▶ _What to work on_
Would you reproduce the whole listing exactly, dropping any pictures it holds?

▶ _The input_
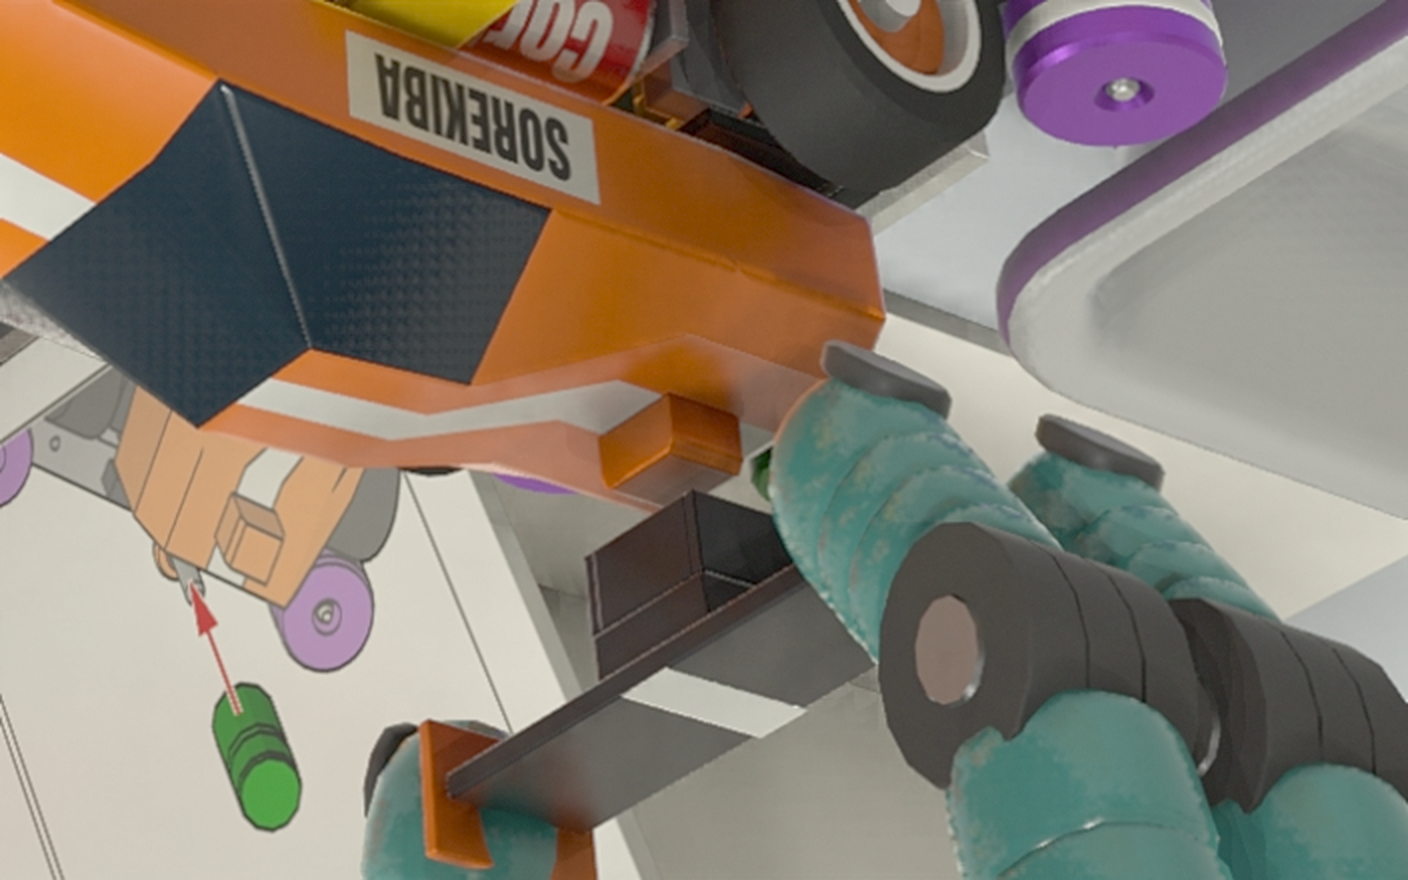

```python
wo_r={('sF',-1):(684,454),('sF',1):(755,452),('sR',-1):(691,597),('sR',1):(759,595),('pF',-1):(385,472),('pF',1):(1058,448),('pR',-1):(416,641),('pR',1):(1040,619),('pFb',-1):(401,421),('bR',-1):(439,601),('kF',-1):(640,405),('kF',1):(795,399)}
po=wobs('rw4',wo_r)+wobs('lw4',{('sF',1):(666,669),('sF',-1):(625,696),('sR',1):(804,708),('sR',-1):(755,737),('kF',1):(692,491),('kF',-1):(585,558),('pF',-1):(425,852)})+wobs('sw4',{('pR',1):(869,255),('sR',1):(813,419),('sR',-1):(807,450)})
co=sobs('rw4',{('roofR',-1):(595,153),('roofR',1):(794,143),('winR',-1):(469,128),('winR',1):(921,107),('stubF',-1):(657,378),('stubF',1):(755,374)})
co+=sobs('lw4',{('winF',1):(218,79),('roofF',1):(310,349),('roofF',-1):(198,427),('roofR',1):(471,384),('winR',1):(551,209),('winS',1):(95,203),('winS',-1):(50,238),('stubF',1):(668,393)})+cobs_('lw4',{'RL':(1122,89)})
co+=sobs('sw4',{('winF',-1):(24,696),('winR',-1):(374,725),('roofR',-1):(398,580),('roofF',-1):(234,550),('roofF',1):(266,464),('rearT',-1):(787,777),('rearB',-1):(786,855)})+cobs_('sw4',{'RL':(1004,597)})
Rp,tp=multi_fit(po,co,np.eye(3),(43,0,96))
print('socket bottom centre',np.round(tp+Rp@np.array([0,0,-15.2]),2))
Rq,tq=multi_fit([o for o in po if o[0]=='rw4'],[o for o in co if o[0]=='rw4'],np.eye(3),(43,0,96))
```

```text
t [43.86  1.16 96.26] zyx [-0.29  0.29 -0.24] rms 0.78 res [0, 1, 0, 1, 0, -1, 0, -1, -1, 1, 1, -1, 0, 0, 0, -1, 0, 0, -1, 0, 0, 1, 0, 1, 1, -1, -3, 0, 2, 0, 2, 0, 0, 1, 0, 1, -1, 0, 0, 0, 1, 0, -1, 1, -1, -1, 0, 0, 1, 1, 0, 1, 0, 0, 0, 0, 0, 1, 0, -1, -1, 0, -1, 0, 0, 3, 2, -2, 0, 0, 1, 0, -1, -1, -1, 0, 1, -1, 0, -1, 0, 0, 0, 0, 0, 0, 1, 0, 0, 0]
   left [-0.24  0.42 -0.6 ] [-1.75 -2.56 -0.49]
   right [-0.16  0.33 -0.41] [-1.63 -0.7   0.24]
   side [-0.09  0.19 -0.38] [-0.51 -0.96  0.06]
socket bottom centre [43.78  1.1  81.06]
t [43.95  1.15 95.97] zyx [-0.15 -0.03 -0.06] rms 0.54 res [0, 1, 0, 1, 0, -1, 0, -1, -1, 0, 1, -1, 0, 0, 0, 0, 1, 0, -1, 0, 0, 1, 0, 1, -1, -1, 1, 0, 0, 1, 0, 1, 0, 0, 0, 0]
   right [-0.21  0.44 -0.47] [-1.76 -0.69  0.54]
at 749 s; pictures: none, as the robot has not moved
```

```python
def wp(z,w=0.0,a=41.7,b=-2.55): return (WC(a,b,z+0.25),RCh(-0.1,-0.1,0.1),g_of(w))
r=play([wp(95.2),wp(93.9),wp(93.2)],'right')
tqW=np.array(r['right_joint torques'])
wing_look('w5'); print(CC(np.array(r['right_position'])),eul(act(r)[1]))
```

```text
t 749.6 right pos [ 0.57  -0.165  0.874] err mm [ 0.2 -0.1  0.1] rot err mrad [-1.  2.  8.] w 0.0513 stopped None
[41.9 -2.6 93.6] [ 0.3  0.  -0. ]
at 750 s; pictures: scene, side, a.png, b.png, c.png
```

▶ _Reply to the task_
```python
wo_r={('sF',-1):(684,454),('sF',1):(755,452),('sR',-1):(691,597),('sR',1):(759,595),('pF',-1):(385,472),('pF',1):(1058,448),('pR',-1):(416,641),('pR',1):(1040,619),('pFb',-1):(401,421),('bR',-1):(439,601),('kF',-1):(640,405),('kF',1):(795,399)}
po=wobs('rw4',wo_r)+wobs('lw4',{('sF',1):(666,669),('sF',-1):(625,696),('sR',1):(804,708),('sR',-1):(755,737),('kF',1):(692,491),('kF',-1):(585,558),('pF',-1):(425,852)})+wobs('sw4',{('pR',1):(869,255),('sR',1):(813,419),('sR',-1):(807,450)})
co=sobs('rw4',{('roofR',-1):(595,153),('roofR',1):(794,143),('winR',-1):(469,128),('winR',1):(921,107),('stubF',-1):(657,378),('stubF',1):(755,374)})
co+=sobs('lw4',{('winF',1):(218,79),('roofF',1):(310,349),('roofF',-1):(198,427),('roofR',1):(471,384),('winR',1):(551,209),('winS',1):(95,203),('winS',-1):(50,238),('stubF',1):(668,393)})+cobs_('lw4',{'RL':(1122,89)})
co+=sobs('sw4',{('winF',-1):(24,696),('winR',-1):(374,725),('roofR',-1):(398,580),('roofF',-1):(234,550),('roofF',1):(266,464),('rearT',-1):(787,777),('rearB',-1):(786,855)})+cobs_('sw4',{'RL':(1004,597)})
Rp,tp=multi_fit(po,co,np.eye(3),(43,0,96))
print('socket bottom centre',np.round(tp+Rp@np.array([0,0,-15.2]),2))
Rq,tq=multi_fit([o for o in po if o[0]=='rw4'],[o for o in co if o[0]=='rw4'],np.eye(3),(43,0,96))
```

```text
t [43.86  1.16 96.26] zyx [-0.29  0.29 -0.24] rms 0.78 res [0, 1, 0, 1, 0, -1, 0, -1, -1, 1, 1, -1, 0, 0, 0, -1, 0, 0, -1, 0, 0, 1, 0, 1, 1, -1, -3, 0, 2, 0, 2, 0, 0, 1, 0, 1, -1, 0, 0, 0, 1, 0, -1, 1, -1, -1, 0, 0, 1, 1, 0, 1, 0, 0, 0, 0, 0, 1, 0, -1, -1, 0, -1, 0, 0, 3, 2, -2, 0, 0, 1, 0, -1, -1, -1, 0, 1, -1, 0, -1, 0, 0, 0, 0, 0, 0, 1, 0, 0, 0]
   left [-0.24  0.42 -0.6 ] [-1.75 -2.56 -0.49]
   right [-0.16  0.33 -0.41] [-1.63 -0.7   0.24]
   side [-0.09  0.19 -0.38] [-0.51 -0.96  0.06]
socket bottom centre [43.78  1.1  81.06]
t [43.95  1.15 95.97] zyx [-0.15 -0.03 -0.06] rms 0.54 res [0, 1, 0, 1, 0, -1, 0, -1, -1, 0, 1, -1, 0, 0, 0, 0, 1, 0, -1, 0, 0, 1, 0, 1, -1, -1, 1, 0, 0, 1, 0, 1, 0, 0, 0, 0]
   right [-0.21  0.44 -0.47] [-1.76 -0.69  0.54]
at 749 s; pictures: none, as the robot has not moved
```

```python
def wp(z,w=0.0,a=41.7,b=-2.55): return (WC(a,b,z+0.25),RCh(-0.1,-0.1,0.1),g_of(w))
r=play([wp(95.2),wp(93.9),wp(93.2)],'right')
tqW=np.array(r['right_joint torques'])
wing_look('w5'); print(CC(np.array(r['right_position'])),eul(act(r)[1]))
```

```text
t 749.6 right pos [ 0.57  -0.165  0.874] err mm [ 0.2 -0.1  0.1] rot err mrad [-1.  2.  8.] w 0.0513 stopped None
[41.9 -2.6 93.6] [ 0.3  0.  -0. ]
at 750 s; pictures: scene, side, a.png, b.png, c.png
```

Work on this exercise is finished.